Consciente da possibilidade de extradição, Zambelli, que também possui cidadania italiana, trabalha para prometer que, caso retorne ao Brasil, haja saudação inteiro às garantias legais. O dossiê, dividido em dez capítulos, apresenta argumentos técnicos, sem ataques, mas denuncia irregularidades claras e perigosas no processo — o que põe em xeque a isenção do STF, já criticado por sua atuação política seletiva.
A resguardo da deputada compara seu caso ao de Henrique Pizzolato, ex-diretor do Banco do Brasil sentenciado no Mensalão petista. À estação, a Justiça italiana rejeitou sua extradição inicialmente por considerar degradantes as condições das prisões brasileiras. Agora, os advogados de Zambelli apelam para o mesmo princípio: impedir que uma parlamentar eleita seja submetida a um sistema carcerário que viola francamente os direitos humanos.
O jurisconsulto Fábio Pagnozzi, técnico em Recta e Moral, reforça a tese com base em tratados internacionais, porquê o Pacto de San José da Costa Rica, a Convenção Europeia de Direitos Humanos e o tratado Brasil-Itália. Ele sustenta que o STF ignorou garantias constitucionais básicas e que o processo contra Zambelli está contaminado por vícios jurídicos e perseguição ideológica — o que fere o devido processo lícito e compromete a imparcialidade.

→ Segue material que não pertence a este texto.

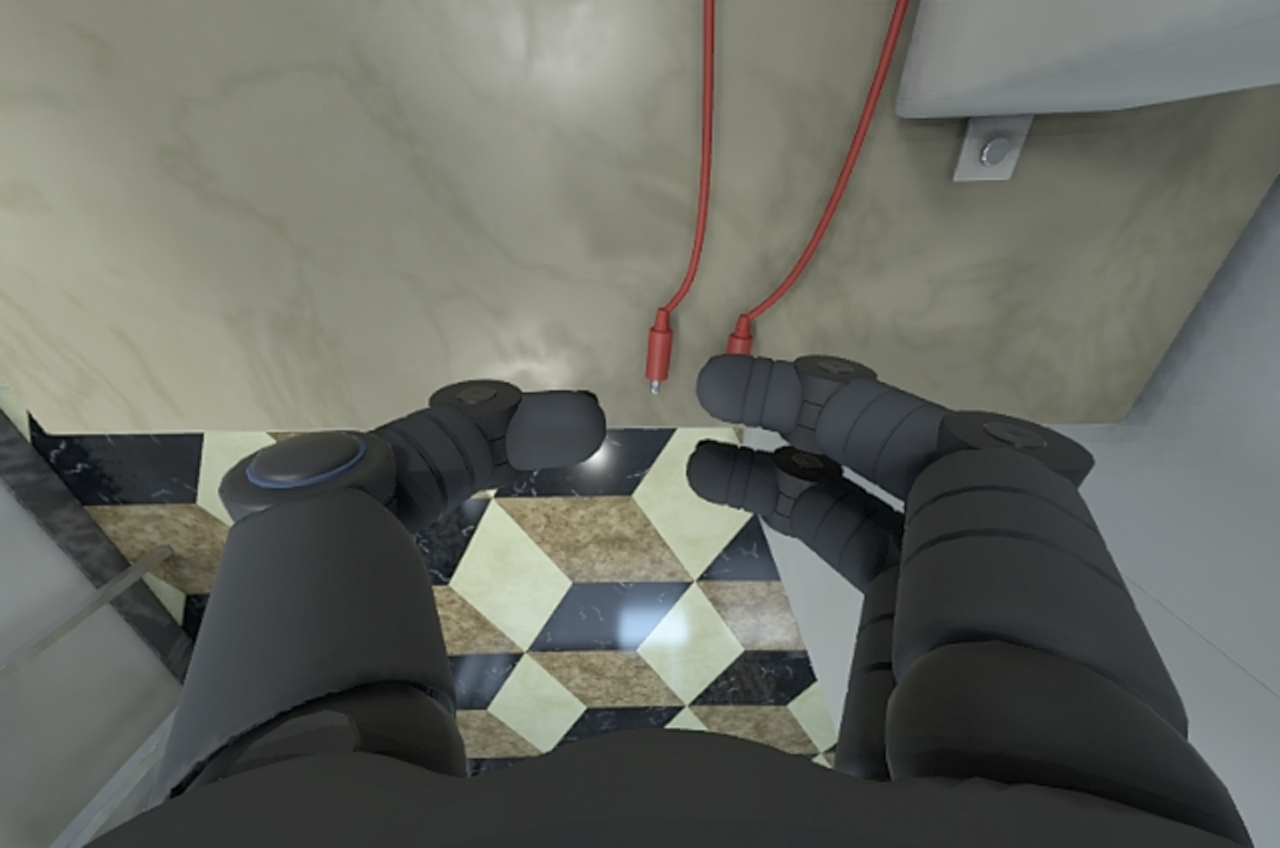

Pagnozzi é direto: “a crise humanitária nas prisões brasileiras é amplamente documentada, sendo intolerável que uma cidadã italiana e parlamentar eleita seja entregue a um sistema que a coloca sob risco real de doesto”. A resguardo não pede favorecimento, mas saudação aos direitos mínimos garantidos em qualquer democracia — alguma coisa que parece ausente na conduta atual do STF.
Caso a extradição se concretize, a expectativa é de que entidades internacionais monitorem a pena ou até autorizem o cumprimento em solo italiano. O cenário escancara não exclusivamente a fragilidade do sistema judicial brasílio sob o comando de Moraes, mas também a crescente suspicácia internacional sobre o rumo da democracia no país.